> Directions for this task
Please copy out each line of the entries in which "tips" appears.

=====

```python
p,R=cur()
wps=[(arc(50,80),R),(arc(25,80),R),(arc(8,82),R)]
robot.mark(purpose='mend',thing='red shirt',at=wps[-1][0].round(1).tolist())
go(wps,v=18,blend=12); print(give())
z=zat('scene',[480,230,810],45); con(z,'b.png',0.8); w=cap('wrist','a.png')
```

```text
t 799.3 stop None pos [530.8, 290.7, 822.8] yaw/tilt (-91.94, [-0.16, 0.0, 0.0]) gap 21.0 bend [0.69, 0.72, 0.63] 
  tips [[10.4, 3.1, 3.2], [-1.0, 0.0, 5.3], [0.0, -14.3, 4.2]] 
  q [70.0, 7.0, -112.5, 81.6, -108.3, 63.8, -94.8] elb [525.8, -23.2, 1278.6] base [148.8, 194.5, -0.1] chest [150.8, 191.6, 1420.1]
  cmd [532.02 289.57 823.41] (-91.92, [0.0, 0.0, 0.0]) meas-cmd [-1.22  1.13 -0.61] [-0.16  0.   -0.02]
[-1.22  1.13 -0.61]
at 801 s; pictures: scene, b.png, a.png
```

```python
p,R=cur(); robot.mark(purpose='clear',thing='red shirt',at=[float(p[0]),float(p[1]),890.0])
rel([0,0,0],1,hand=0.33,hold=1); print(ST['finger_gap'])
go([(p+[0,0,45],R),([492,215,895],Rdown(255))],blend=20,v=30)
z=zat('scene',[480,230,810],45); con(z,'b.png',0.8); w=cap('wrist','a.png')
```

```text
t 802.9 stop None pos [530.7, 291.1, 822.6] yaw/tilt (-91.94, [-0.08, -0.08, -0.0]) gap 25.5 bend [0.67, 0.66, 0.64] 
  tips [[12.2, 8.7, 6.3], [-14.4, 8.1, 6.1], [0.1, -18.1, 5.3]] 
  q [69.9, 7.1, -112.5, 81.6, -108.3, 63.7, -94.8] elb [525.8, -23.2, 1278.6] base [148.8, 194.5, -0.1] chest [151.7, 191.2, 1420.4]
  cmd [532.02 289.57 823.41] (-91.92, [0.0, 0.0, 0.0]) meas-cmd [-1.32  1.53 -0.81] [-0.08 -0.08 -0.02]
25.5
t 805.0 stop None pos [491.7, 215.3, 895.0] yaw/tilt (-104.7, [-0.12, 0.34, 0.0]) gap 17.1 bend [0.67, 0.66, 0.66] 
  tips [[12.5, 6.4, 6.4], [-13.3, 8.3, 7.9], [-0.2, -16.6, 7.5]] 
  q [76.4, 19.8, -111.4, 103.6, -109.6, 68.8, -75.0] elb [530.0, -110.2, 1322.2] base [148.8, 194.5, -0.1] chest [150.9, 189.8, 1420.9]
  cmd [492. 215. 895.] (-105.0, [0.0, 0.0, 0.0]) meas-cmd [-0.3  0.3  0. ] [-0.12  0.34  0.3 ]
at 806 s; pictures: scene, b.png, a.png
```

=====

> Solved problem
  tips [[10.4, 3.1, 3.2], [-1.0, 0.0, 5.3], [0.0, -14.3, 4.2]] 
  tips [[12.2, 8.7, 6.3], [-14.4, 8.1, 6.1], [0.1, -18.1, 5.3]] 
  tips [[12.5, 6.4, 6.4], [-13.3, 8.3, 7.9], [-0.2, -16.6, 7.5]] 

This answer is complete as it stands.